Suketi bertambah risau. Bibah seakan mobil baru yang tak boleh lecet. Berangkat-pulang sekolah mestilah diantar-jemput. Perempuan itu benar-benar dipingit. Keluar pagar saja diawasi. Bahkan jika Bibah hendak ke pasar belanja mingguan, Nyai Bedah terpaksa menemaninya. Sekali waktu Suketi turun-tangan bila istrinya lelah.
Hingga kejadian siang itu membuat Suketi curiga. Bibah tertangkap  basah sedang menikmati rujak mangga muda di belakang rumah. Kecurigaan yang tak beralasan itu, dibalas Bibah dengan tawa cekikikan. Ada masalah kalau seorang gadis merujak mangga muda?
"Tak ada masalah. Tapi..." Suketi menggantung ucapannya. Dia merasa bersalah karena curiga berlebihan.
Di hari lain, Suketi memergoki Bibah muntah-muntah di dapur. Nyai Bedah sedang pergi kenduri. Dia teringat istrinya itu pernah muntah-muntah saat mengandung Imran. Bibah menenangkan dengan alasan ada riwayat maag.
Suketi berusaha meredam was-was yang menyemak hati. Bisa jadi dia terlalu pencemas. Bagaimana dengan Bibah yang mulai senang bersolek? Bukankah Nyai Bedah juga senang bersolek saat mengandung Fatimah, putri sulung mereka?
"Apa salahnya Bibah senang bersolek? Anak gadis memang harus terlihat cantik.
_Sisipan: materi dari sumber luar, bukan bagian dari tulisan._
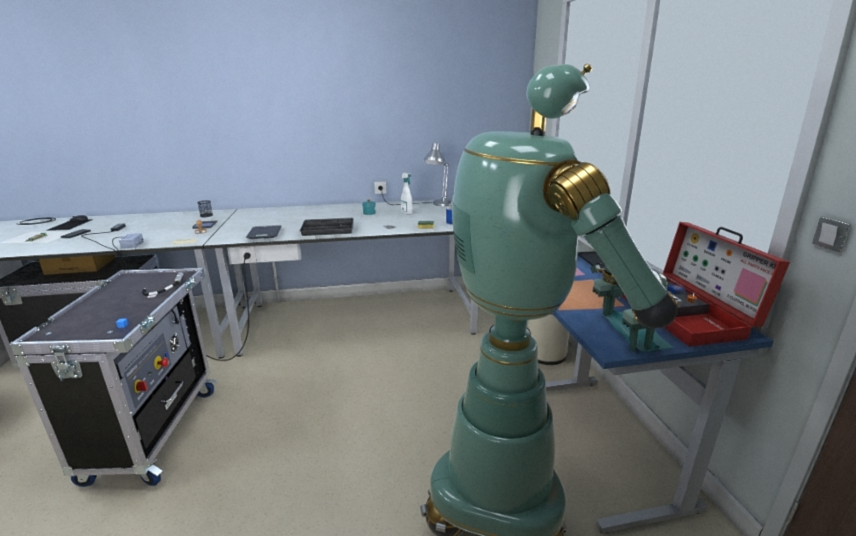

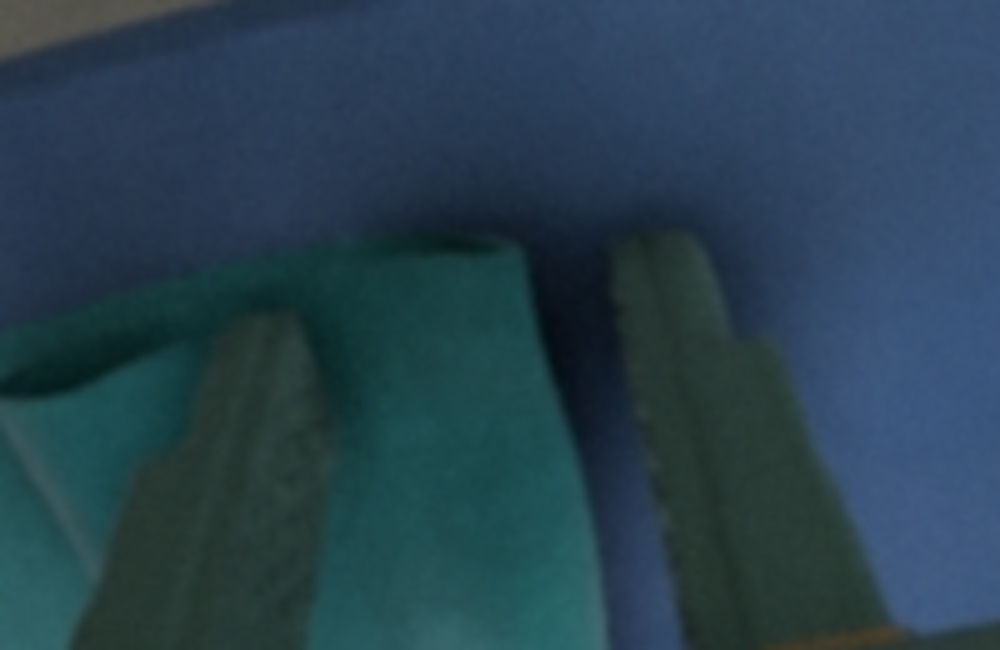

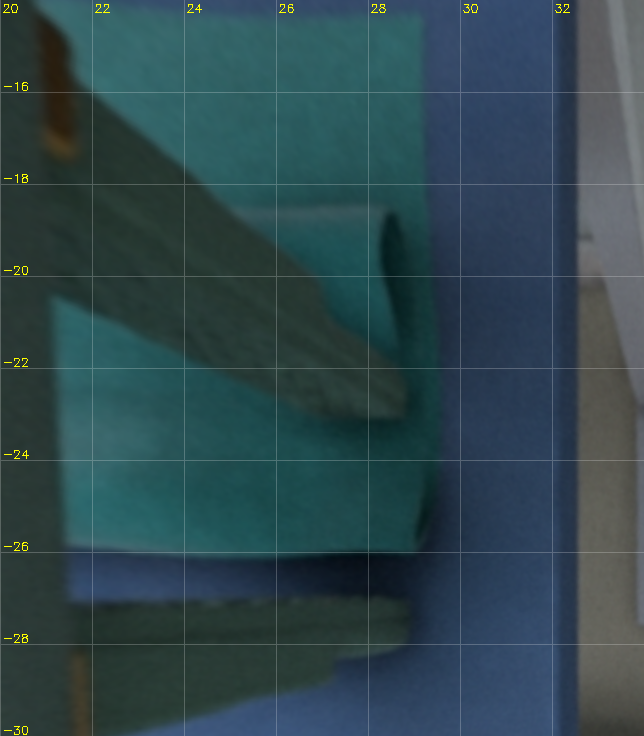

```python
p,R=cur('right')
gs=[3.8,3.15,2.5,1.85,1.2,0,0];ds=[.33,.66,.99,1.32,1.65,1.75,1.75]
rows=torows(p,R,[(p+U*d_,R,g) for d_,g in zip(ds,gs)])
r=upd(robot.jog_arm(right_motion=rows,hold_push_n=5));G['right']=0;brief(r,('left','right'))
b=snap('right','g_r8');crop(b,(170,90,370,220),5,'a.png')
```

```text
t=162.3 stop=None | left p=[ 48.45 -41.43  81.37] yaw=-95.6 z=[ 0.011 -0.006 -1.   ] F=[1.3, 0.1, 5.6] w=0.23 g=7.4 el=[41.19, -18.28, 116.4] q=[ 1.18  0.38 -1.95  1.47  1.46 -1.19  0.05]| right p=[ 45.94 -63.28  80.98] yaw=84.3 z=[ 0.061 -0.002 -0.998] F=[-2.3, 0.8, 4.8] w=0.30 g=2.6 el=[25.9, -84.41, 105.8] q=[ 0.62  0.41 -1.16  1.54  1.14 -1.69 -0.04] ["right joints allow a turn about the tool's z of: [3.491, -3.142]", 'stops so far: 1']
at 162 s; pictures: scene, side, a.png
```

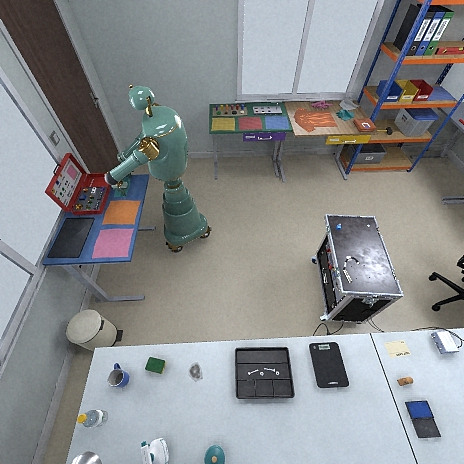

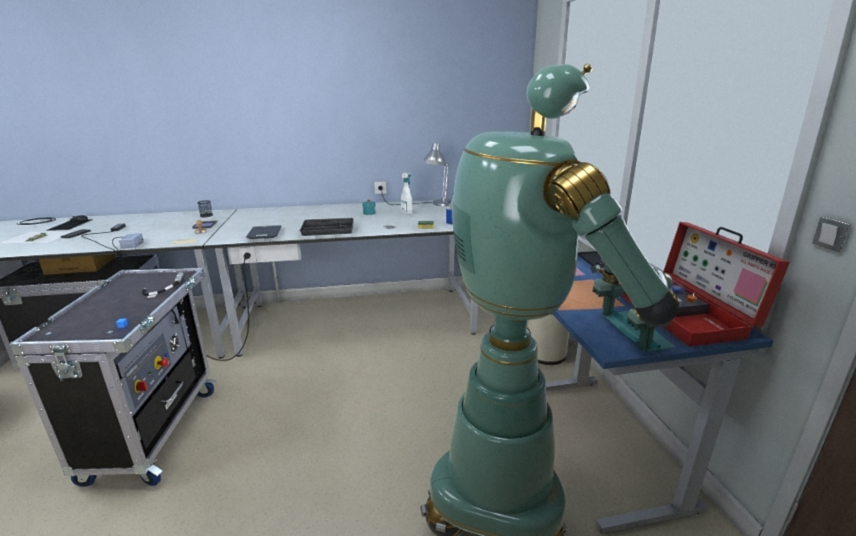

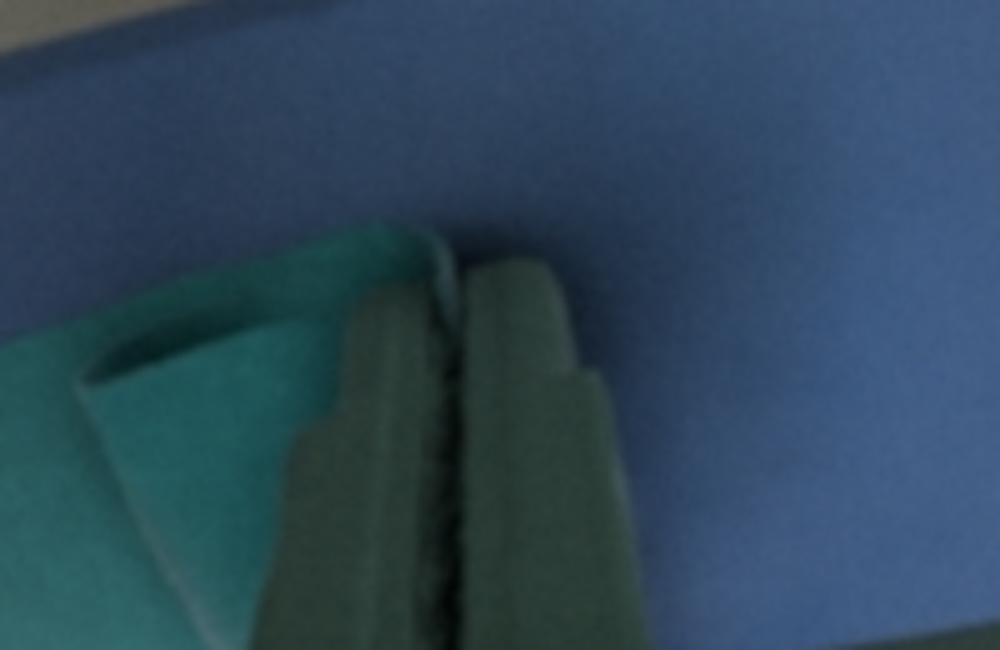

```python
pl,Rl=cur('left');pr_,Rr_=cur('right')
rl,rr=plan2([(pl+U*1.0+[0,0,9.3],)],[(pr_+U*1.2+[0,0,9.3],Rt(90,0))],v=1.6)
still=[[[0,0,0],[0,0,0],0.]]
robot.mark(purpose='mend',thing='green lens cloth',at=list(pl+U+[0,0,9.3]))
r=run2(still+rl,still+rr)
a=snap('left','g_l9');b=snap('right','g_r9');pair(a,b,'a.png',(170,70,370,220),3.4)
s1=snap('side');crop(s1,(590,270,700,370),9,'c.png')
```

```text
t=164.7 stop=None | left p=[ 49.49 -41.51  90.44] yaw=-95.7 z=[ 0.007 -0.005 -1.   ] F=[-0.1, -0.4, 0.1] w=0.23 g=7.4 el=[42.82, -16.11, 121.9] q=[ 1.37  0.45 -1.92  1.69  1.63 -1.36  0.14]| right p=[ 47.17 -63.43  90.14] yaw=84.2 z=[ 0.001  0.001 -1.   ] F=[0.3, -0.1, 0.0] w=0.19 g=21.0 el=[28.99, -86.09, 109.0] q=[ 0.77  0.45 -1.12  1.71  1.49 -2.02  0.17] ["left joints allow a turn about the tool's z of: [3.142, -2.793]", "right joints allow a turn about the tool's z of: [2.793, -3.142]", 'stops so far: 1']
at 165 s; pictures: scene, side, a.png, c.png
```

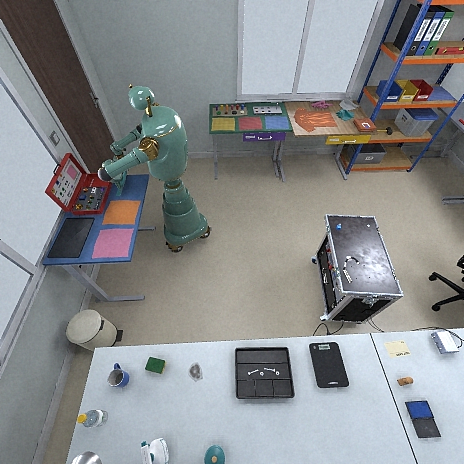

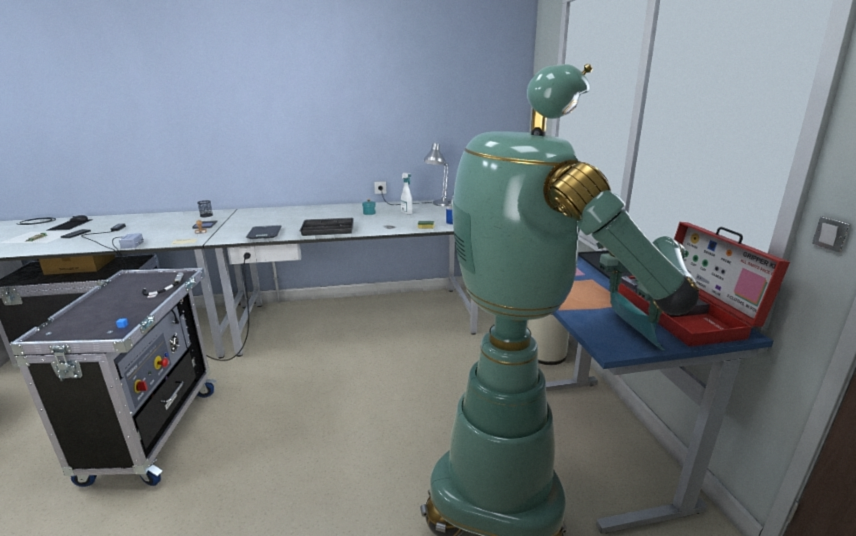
Aku juga senang bersolek saat jatuh cinta kepada Abah." Kali ini Nyai Bedah membantah buah kerisauan lakinya. Suketi kalah telak, tertunduk malu mengamati jemari kakinya yang gemuk-gemuk.
Hingga di bulan kesepuluh keberadaan Bibah, Nyai Bedah muntab. Wajahnya semerah udang rebus, risau di kamar, berjalan hilir-mudik seperti gasing, membuat lakinya pusing. Si nyai curiga melihat samar-samar perut anak gadis itu mulai gembung.
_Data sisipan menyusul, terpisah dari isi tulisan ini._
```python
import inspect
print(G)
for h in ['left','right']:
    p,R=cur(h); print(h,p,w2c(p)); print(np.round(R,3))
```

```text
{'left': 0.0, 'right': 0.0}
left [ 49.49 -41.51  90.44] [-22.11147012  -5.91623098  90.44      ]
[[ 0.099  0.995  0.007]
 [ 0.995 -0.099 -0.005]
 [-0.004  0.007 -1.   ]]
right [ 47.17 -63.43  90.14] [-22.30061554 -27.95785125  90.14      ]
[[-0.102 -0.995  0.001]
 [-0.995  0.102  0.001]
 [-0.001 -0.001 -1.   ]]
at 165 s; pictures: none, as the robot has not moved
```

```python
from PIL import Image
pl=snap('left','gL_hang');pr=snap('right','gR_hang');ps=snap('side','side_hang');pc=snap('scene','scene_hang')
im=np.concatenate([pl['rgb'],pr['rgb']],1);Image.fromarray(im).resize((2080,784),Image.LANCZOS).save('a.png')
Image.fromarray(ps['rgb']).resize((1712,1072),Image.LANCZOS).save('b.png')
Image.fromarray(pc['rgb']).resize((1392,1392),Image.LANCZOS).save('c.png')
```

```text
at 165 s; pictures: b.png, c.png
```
Suketi nyaris seperti makan asap, menghabiskan hampir dua bungkus rokok, mencoba memadamkan gelisah dalam dada. Dia beberapa kali berubah posisi, dari berdiri di ambang jendela, hingga duduk tak tenang di kursi goyang.
Sungguh dia lebih dulu setengah bulan mengetahui pasal Bibah hamil. Saat itu Nyai Bedah menginap tiga malam di rumah sepupunya. Malam dingin berhujan menjadi saksi dimana Suketi memapah Bibah ke rumah bidan asbab tiga kali muntah, dan tubuhnya lunglai.Â
Bidan mengatakan Bibah positif.
Suketi tahu arti ucapan itu, sehingga telapak tangannya basah keringat lantaran cemas. Dia pura-pura kurang faham, berharap dia hanya salah menerjemahkan. "Maksud, Bu Bidan?"
"Selamat ya, Pak Haji. Sebentar lagi Bapak akan mendapat cucu baru. Artinya, dia hamil."